RUIDOS, ESTRUENDOS, ZUMBIDOS


"Too loud!" de tanakawho, en Flickr TM

Los diccionarios definen la palabra ruido como un sonido inarticulado y confuso, de intensidad más o menos fuerte. Pero si hiciéramos una encuesta de esas de pie de calle, la mayoría de nuestros paisanos añadirían a dicha descripción los calificativos excesivo y molesto.

Hace unos días mi trotamundos Aloysius hubo de viajar a la capital del reino, por unos asuntillos de negocios. Se hospedó en un moderno y remozado hotel a caballo entre las plazas del Ángel y de Santa Ana, antaño centros neurálgicos del Madrid castizo. El mordaz me contaba que al aposentarse en su cuarto, se soprendió por el detalle que la dirección del establecimiento había posado sobre una de las mesillas: una bolsita muy cuca, de colorista tela, con dos tapones de silicona para los oídos.

Aprovechando la cercanía del Café Central, guió hasta allí sus pasos para ver qué actuación de jazz estaba programada para esa noche. Y su asombro creció, pues en la cristalera del establecimiento se encontró una nota pegada rogando que nadie diera dinero a los músicos callejeros. La razón no tenía nada que ver con la competencia desleal, sino más bien con el ruido nocturno que incordia e impide el descanso a los sufridos vecinos de la zona. No muy lejos de allí, en una esquina de la C/ Espoz y Mina, los moradores de un inmueble continúan su encarnizada lucha contra el pub que se aloja en su bajo y sótano.
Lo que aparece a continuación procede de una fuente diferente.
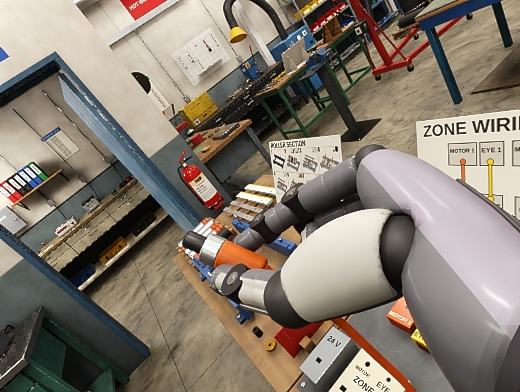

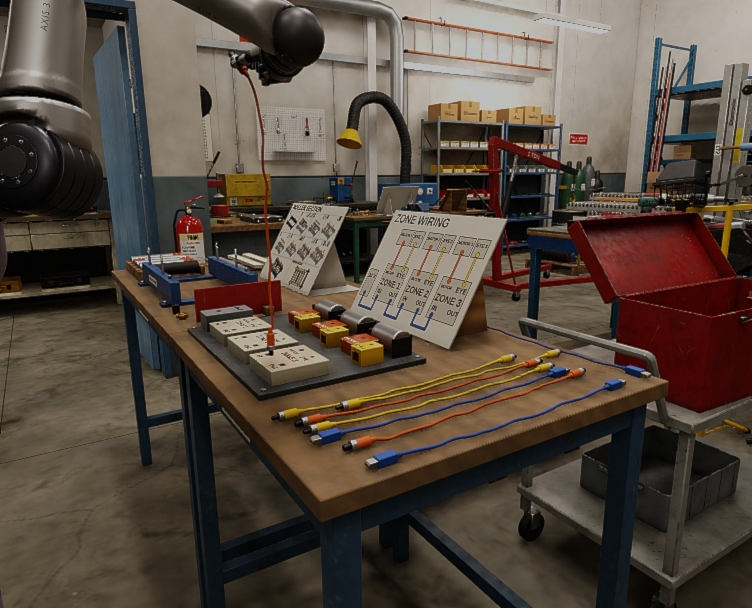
El motivo, una vez más la algarabía nocturna.

Y es que para que el ruido se convierta en un contaminante, y por lo tanto repercuta sobre la salud humana, no hace falta que existan estruendos y bullicios. Estudios llevados a cabo por la Unión Europea estiman que unos 80 millones de prójimos están expuestos a niveles de ruido ambiental superiores a 65 decibelios, y otros 170 millones de paisanos soportan niveles situados entre 55 y 65 decibelios. Además de insomnio, fatiga y estrés, por encima de los 60 decibelios pueden aparecer síntomas tales como taquicardia, dolor de cabeza y aumento de la presión arterial, por ejemplo. Niveles superiores (80 decibelios o más) llegan incluso a provocar cambios metabólicos como descompensación diabética o aumento del riesgo cardiovascular.
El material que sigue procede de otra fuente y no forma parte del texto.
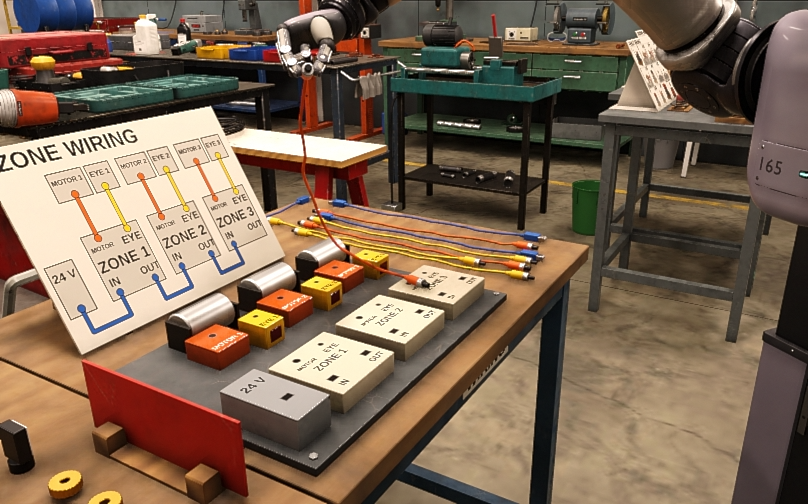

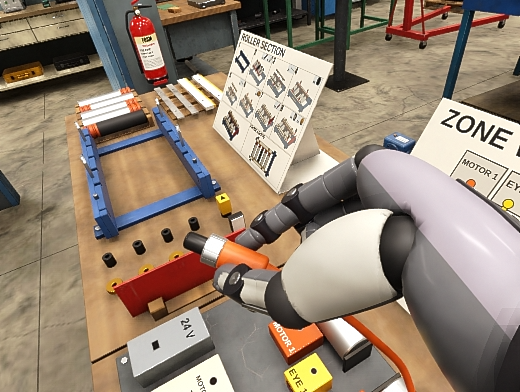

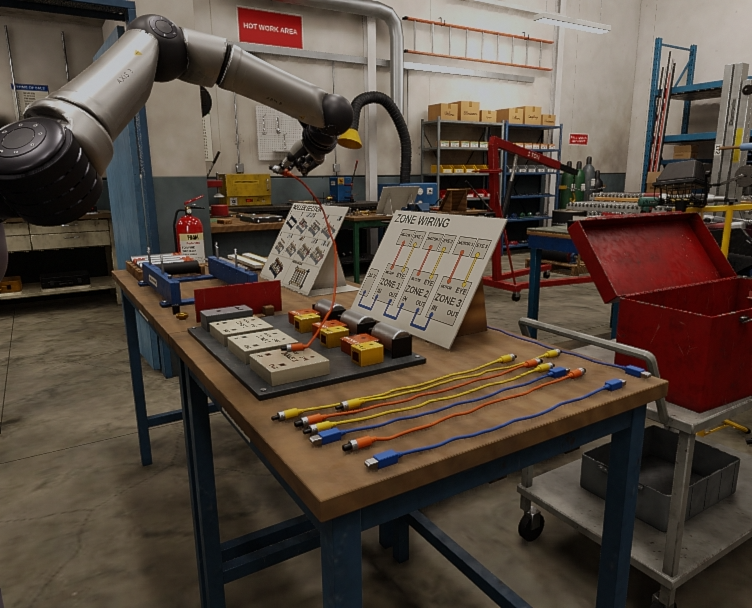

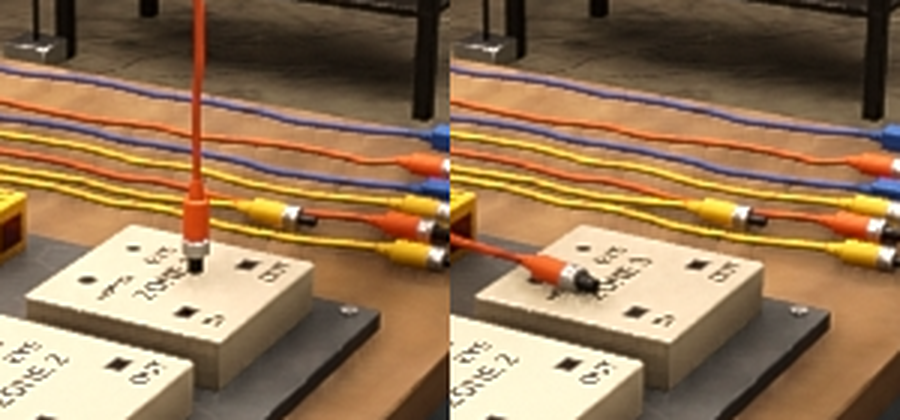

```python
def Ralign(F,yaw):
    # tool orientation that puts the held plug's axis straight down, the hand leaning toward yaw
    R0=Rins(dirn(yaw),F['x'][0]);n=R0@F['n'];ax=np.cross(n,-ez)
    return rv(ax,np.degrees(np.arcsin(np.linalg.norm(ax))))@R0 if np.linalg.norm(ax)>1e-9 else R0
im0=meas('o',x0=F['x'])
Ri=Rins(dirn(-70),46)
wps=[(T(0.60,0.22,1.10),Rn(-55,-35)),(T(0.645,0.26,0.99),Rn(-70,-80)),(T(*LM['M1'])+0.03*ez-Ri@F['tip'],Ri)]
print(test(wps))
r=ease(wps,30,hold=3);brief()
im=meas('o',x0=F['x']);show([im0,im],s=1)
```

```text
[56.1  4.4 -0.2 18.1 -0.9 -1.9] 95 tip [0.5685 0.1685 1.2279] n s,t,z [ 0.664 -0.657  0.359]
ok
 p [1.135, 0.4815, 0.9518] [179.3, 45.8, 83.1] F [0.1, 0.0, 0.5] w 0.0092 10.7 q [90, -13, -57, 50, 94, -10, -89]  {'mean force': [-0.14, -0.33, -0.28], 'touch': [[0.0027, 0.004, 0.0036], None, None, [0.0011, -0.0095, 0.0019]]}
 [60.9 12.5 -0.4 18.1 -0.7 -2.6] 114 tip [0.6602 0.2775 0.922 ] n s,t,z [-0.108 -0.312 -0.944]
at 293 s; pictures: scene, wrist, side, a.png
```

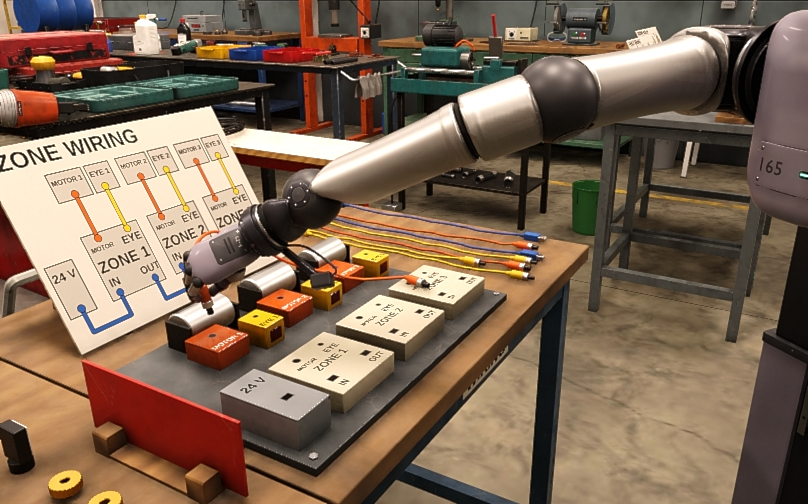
Durante tres largos años, mi familia soportó el botellón nocturno que como una plaga bíblica invadía la Plaza de las Mercedes de jueves a domingos. En verano, casi de madrugada, llegamos a asistir desde nuestra privilegiada tribuna a intensos tour-de-force entre contumaces de los tambores y de los darbukas. En invierno, desde el anochecer, aguantamos las serenatas callejeras improvisadas por insufribles aprendices de gaiteiros, empeñados en destrozar (o en versionear a lo punk) tradicionales alboradas, jotas y muiñeiras.

Mientras Aloysius cruzaba O Padornelo de regreso a Ourense, en la emisora de radio sintonizó las opiniones que los oyentes de un programa dejaban en un contestador automático. Y a una hippie chic escuchó pontificar: “hay que ser tolerantes; al que no le guste el ruido de la música callejera, que se vaya a vivir a otra parte…” Y no me rayes, colega, tolerantes superguays de la onda y el buen rollito. Divina de la muerte, oye tú.